Le seul recours : le bâton
En Allemagne, l'Académie des sciences Leopoldina a sommé la classe politique de décider d'un train de mesures bien plus restrictives que celles en vigueur actuellement, prévoyant une fermeture des écoles et un véritable confinement, à compter de la semaine prochaine et jusqu'au 10 janvier. Der Tagesspiegel estime qu'il n'y a pas d'alternative :
«Une fois de plus, on se demande si c'est bien la bonne décision, s'il n'y aurait pas une meilleure option. Si, il y en aurait une, mais à ce jour, la chose que l'on peut prouver le plus infailliblement, c'est notre incapacité à réagir de manière suffisamment ciblée, équilibrée, flexible, solidaire, à la fois basée sur la science et sachant faire la part des limites de la science, efficace en termes logistiques et technologiques et communiquée de manière fiable. ... Les gens ont besoin de sécurité, l'économie aussi.

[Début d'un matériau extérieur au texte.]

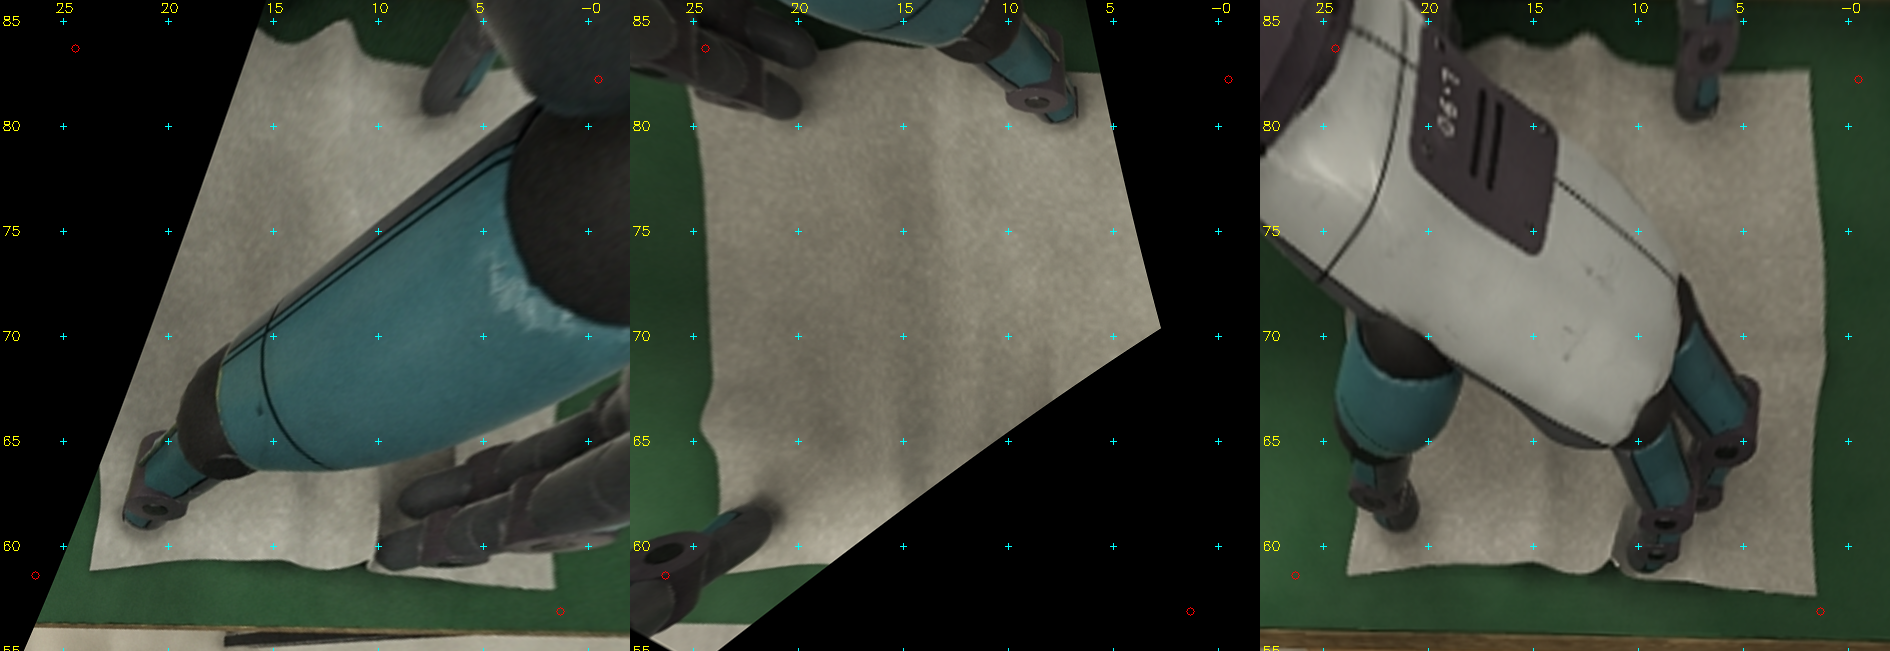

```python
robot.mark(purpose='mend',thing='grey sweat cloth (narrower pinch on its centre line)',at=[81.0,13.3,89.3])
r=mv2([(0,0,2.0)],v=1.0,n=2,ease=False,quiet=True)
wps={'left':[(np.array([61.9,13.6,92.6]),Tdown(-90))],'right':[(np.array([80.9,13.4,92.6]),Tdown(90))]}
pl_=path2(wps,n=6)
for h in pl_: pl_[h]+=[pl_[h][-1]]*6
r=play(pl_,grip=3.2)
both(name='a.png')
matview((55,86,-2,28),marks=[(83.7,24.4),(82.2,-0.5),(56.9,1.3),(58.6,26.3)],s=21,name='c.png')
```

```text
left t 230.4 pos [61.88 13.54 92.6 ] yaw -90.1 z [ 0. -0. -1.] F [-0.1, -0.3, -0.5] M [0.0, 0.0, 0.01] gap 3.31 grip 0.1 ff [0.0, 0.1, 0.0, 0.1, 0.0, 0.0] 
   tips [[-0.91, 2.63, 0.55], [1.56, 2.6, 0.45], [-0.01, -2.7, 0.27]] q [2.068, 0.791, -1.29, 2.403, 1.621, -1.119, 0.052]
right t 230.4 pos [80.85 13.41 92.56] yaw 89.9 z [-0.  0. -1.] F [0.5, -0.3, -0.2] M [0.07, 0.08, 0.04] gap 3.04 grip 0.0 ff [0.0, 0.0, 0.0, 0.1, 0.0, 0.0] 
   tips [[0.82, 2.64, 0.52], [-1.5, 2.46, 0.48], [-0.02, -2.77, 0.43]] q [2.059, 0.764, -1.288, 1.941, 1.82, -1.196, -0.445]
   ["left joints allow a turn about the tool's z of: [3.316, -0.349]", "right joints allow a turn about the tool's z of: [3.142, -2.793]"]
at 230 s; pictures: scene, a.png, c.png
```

Si nous ne parvenons pas à atteindre cet objectif de manière intelligente, eh bien nous devons essayer la voie de la coercition, dans un esprit pas du tout festif.»
Joyeuses Fêtes !
Új Szó ne croit pas que le gouvernement slovaque suive une ligne plus prévisible d'ici Noël dans sa lutte anti-Covid :
«Toute la presse slovaque, la population et même la présidente Zuzana Čaputová demandent depuis plus de six mois que les mesures soient décidées par des experts et ne changent pas toutes les cinq minutes. Ils demandent par ailleurs une communication claire et transparente. ... Mais pour la Saint-Nicolas, le gouvernement nous a offert chaos et frustration, et il semblerait que pour Noël, il nous ait préparé un confinement.»
Impossible de s'y retrouver
De nouvelles règles, qui concernent surtout les commerces, sont en vigueur en Lettonie depuis quelques jours. Elles prévoient notamment l'interdiction de la vente de certains produits le week-end. Neatkarīgā n'y voit aucune logique :
«Tous les commerces sont affectés par les nouvelles restrictions, y compris le plus petit débit au fin fond de la province. Heureusement, la vente d'aliments pour animaux, de journaux et de titres de transport est encore possible sans restrictions. ... Mais les rayons des gants, des chaussettes et des bottes sont rendus inaccessibles par des films plastique. Comble de l'absurdité : on ne peut pas acheter de produit désinfectant. A la station service, impossible d'acheter des articles automobiles. Comment le comprendre ? Quand le réservoir du lave-glace est vide ou une ampoule grillée, on fait le plein, on repart dans le noir et on rentre dans le prochain chêne. ... Il y a déjà des restrictions du nombre de clients au mètre carré pour toutes les surfaces commerciales, et acheter un bidon de liquide de frein se fait en une minute.»